I note two issues with compiler -std= values in the dmake tool:
"clang++" contains "g++", so with the test for g++ before the test for clang++, CXXFLAGS includes the gnu options when using clang++ - patch attached.
Here, -std is set to gnu++0x or c++0x (not even c++03) but elsewhere in the same file we use -std=c++11 (but not gnu++11 !). If we set std at all, should we not be consistent about which version ?
It just has always been inconsistent. And we were using the legacy aliases because we were (unnecessarily) supporting some ancient compilers for quite a while.
I note two issues with compiler -std= values in the dmake tool:
"clang++" contains "g++", so with the test for g++ before the test for clang++, CXXFLAGS includes the gnu options when using clang++ - patch attached.
Here, -std is set to gnu++0x or c++0x (not even c++03) but elsewhere in the same file we use -std=c++11 (but not gnu++11 !). If we set std at all, should we not be consistent about which version ?

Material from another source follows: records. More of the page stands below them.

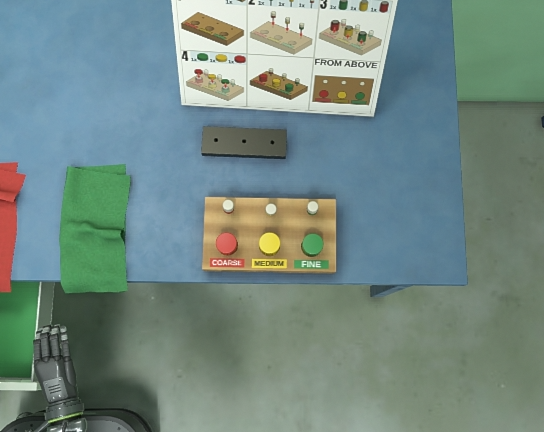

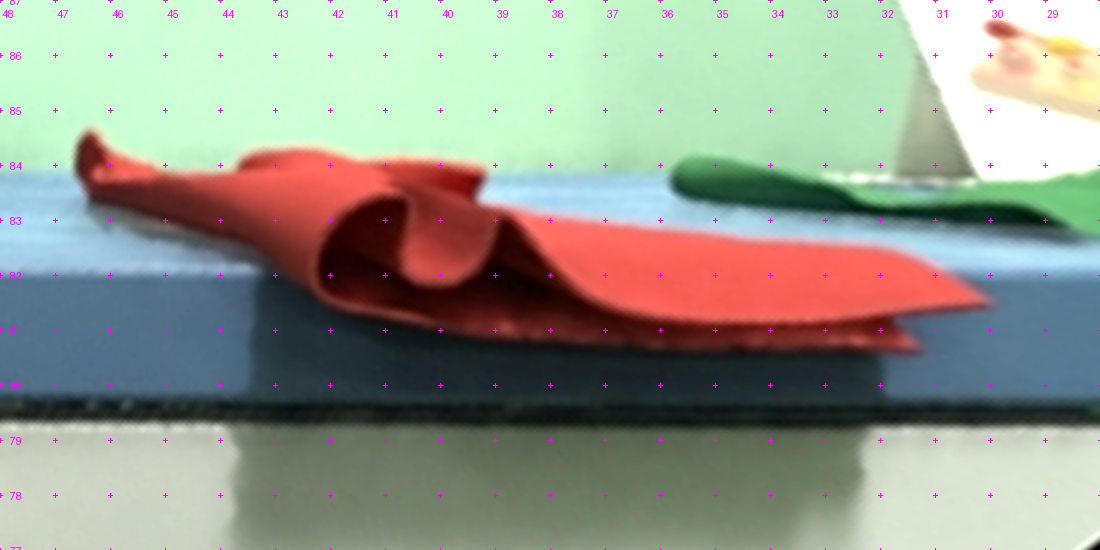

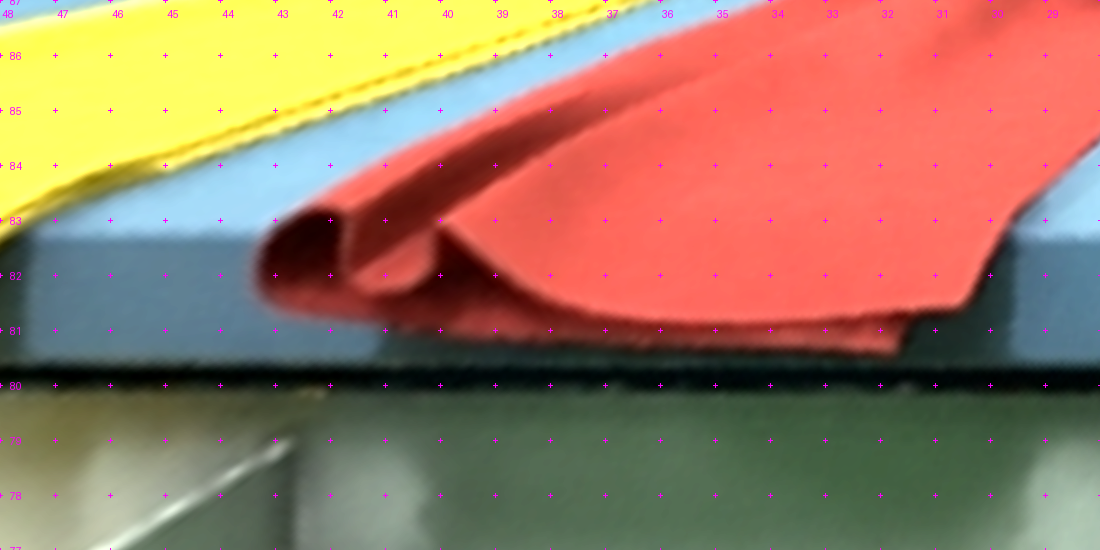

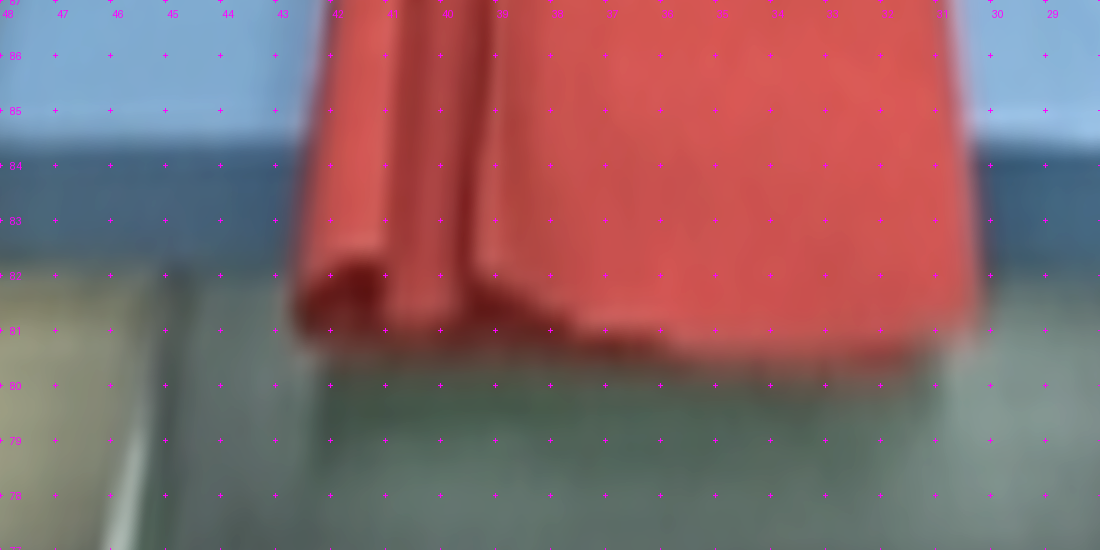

That doesn't read right. As is clang++ gets the g++ options.
The attached patch gives clang++ the correct options.
But why are we forcing a decades old standard and not even using the correct name ?
Thanks for reporting this.
It just has always been inconsistent. And we were using the legacy aliases because we were (unnecessarily) supporting some ancient compilers for quite a while.